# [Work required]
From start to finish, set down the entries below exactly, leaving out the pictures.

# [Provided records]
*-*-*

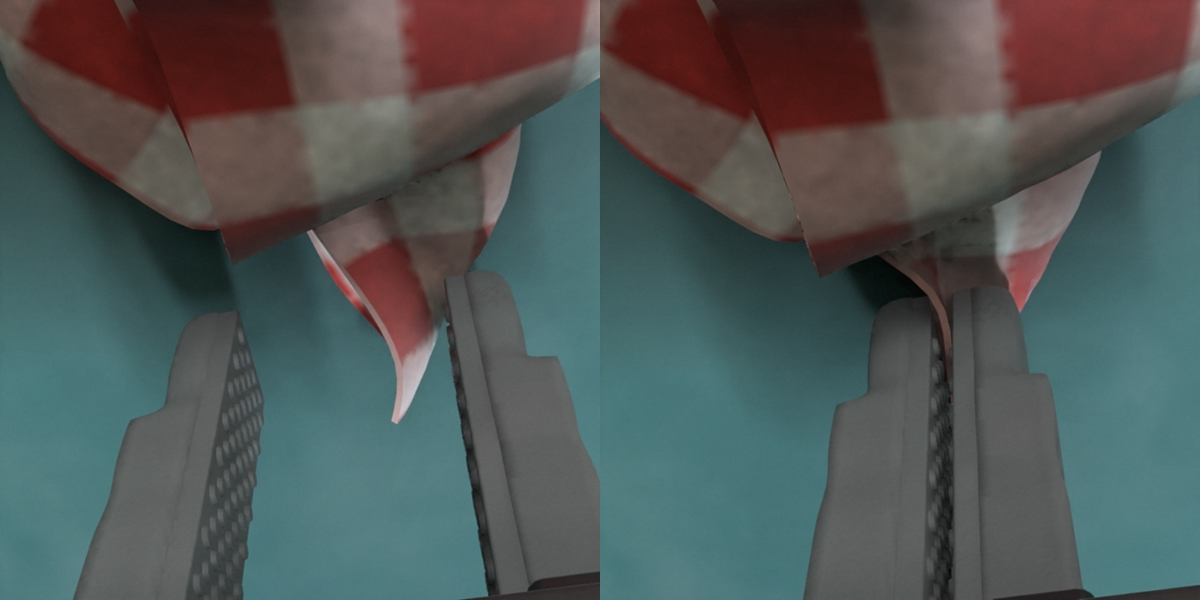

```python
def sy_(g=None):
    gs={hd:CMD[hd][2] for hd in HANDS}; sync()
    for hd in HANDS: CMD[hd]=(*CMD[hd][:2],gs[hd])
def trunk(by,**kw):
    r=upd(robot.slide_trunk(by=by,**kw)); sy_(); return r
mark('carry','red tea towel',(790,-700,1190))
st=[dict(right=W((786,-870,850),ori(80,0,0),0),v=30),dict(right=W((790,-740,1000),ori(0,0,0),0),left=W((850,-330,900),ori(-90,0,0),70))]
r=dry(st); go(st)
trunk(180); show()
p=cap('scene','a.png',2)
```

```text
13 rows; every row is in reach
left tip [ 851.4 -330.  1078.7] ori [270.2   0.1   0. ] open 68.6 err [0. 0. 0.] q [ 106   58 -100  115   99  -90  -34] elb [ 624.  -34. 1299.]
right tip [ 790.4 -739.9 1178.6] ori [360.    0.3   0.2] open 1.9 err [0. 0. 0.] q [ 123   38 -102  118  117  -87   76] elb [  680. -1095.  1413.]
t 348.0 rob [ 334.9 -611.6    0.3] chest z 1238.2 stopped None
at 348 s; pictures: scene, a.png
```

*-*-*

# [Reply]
```python
def sy_(g=None):
    gs={hd:CMD[hd][2] for hd in HANDS}; sync()
    for hd in HANDS: CMD[hd]=(*CMD[hd][:2],gs[hd])
def trunk(by,**kw):
    r=upd(robot.slide_trunk(by=by,**kw)); sy_(); return r
mark('carry','red tea towel',(790,-700,1190))
st=[dict(right=W((786,-870,850),ori(80,0,0),0),v=30),dict(right=W((790,-740,1000),ori(0,0,0),0),left=W((850,-330,900),ori(-90,0,0),70))]
r=dry(st); go(st)
trunk(180); show()
p=cap('scene','a.png',2)
```

```text
13 rows; every row is in reach
left tip [ 851.4 -330.  1078.7] ori [270.2   0.1   0. ] open 68.6 err [0. 0. 0.] q [ 106   58 -100  115   99  -90  -34] elb [ 624.  -34. 1299.]
right tip [ 790.4 -739.9 1178.6] ori [360.    0.3   0.2] open 1.9 err [0. 0. 0.] q [ 123   38 -102  118  117  -87   76] elb [  680. -1095.  1413.]
t 348.0 rob [ 334.9 -611.6    0.3] chest z 1238.2 stopped None
at 348 s; pictures: scene, a.png
```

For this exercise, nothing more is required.